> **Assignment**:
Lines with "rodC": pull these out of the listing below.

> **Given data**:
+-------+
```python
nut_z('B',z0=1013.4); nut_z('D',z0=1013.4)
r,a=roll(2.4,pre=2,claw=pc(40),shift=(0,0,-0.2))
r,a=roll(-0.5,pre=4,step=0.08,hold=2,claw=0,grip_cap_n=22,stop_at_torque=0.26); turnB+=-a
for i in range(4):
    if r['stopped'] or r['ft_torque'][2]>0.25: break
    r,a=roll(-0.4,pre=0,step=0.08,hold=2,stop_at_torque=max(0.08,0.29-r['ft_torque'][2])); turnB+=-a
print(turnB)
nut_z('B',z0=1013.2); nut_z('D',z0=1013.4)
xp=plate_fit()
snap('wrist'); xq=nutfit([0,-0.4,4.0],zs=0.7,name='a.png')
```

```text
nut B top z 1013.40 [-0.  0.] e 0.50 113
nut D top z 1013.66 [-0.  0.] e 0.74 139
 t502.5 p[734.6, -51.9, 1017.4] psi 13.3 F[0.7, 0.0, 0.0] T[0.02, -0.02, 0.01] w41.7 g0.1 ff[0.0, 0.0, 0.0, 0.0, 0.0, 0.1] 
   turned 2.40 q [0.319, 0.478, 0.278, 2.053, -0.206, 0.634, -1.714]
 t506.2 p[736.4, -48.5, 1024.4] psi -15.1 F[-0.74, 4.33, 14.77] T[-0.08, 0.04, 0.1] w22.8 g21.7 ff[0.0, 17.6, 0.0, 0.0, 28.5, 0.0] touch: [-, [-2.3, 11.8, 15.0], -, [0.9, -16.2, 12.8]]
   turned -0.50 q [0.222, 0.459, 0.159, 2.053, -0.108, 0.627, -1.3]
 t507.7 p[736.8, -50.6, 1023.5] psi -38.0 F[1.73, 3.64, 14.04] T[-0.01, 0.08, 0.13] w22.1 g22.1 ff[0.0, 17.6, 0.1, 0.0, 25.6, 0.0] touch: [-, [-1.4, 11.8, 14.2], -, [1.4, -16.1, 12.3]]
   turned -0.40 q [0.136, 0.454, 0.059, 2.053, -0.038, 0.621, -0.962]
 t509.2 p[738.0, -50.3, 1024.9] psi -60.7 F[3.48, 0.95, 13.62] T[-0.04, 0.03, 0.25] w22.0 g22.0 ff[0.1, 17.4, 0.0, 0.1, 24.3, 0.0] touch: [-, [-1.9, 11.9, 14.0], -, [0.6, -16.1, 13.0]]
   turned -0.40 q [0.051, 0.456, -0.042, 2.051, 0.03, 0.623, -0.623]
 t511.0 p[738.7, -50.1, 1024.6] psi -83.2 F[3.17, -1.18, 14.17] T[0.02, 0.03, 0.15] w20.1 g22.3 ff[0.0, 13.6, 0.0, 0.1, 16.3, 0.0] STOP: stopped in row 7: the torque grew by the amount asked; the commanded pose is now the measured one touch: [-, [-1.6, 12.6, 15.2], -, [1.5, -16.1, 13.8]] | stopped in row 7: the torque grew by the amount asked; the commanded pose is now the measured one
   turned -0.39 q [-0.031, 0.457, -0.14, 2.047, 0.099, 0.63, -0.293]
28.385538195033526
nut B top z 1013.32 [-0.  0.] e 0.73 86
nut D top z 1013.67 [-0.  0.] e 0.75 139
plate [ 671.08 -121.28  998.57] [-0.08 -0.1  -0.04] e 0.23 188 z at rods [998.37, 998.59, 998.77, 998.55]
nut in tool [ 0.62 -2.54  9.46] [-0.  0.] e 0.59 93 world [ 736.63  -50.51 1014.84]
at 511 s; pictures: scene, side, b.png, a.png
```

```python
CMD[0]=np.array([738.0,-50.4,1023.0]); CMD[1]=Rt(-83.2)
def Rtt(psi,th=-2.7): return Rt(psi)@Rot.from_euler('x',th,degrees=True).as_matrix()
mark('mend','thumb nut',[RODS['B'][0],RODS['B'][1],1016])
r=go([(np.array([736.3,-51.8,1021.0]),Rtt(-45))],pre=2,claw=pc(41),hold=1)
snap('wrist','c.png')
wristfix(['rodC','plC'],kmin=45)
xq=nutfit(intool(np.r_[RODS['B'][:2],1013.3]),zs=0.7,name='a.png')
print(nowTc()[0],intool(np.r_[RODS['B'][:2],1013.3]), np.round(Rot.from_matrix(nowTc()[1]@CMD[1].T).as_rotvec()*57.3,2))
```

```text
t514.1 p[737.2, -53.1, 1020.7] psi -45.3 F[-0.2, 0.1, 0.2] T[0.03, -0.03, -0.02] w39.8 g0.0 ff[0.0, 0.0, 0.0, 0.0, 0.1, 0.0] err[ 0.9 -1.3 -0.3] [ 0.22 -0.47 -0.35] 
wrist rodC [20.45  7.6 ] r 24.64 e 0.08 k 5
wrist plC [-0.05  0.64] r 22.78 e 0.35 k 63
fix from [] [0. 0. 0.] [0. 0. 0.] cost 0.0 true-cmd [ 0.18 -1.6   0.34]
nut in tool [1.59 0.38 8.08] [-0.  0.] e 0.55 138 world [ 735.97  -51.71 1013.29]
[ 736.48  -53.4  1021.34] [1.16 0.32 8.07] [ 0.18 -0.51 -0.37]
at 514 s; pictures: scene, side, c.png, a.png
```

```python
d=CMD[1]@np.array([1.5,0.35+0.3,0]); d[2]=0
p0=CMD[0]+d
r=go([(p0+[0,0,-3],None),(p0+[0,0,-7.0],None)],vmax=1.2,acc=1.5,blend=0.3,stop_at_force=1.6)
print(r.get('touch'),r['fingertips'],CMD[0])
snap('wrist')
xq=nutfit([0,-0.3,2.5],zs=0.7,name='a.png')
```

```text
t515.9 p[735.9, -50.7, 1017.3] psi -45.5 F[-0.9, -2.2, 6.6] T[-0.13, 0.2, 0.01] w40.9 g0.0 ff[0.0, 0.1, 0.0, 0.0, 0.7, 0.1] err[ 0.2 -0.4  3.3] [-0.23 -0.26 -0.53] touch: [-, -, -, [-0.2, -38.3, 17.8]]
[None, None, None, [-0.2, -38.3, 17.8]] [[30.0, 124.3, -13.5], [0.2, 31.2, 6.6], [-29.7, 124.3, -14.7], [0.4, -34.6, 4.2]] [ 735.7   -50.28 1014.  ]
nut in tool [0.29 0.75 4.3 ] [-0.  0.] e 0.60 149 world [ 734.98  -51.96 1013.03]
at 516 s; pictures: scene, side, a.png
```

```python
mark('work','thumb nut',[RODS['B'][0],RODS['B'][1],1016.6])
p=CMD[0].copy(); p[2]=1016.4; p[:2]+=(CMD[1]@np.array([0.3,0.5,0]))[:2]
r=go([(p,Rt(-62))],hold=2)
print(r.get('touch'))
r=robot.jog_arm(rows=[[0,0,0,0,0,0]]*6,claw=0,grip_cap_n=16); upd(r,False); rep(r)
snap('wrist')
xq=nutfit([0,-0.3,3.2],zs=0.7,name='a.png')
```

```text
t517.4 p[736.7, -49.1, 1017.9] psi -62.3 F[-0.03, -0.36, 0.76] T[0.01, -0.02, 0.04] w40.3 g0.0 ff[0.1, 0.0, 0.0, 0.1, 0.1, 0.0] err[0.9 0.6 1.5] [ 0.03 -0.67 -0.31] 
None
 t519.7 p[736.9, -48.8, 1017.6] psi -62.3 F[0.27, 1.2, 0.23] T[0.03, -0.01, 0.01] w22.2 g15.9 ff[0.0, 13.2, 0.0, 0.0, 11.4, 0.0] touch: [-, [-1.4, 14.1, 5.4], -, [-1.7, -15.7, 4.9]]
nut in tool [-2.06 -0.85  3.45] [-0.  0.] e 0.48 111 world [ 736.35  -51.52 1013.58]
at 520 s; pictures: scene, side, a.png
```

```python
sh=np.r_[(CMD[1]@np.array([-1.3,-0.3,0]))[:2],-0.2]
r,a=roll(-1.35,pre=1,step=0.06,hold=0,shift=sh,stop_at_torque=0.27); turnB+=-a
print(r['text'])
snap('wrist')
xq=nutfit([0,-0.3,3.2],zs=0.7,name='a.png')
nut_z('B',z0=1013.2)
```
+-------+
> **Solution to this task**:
wristfix(['rodC','plC'],kmin=45)
wrist rodC [20.45  7.6 ] r 24.64 e 0.08 k 5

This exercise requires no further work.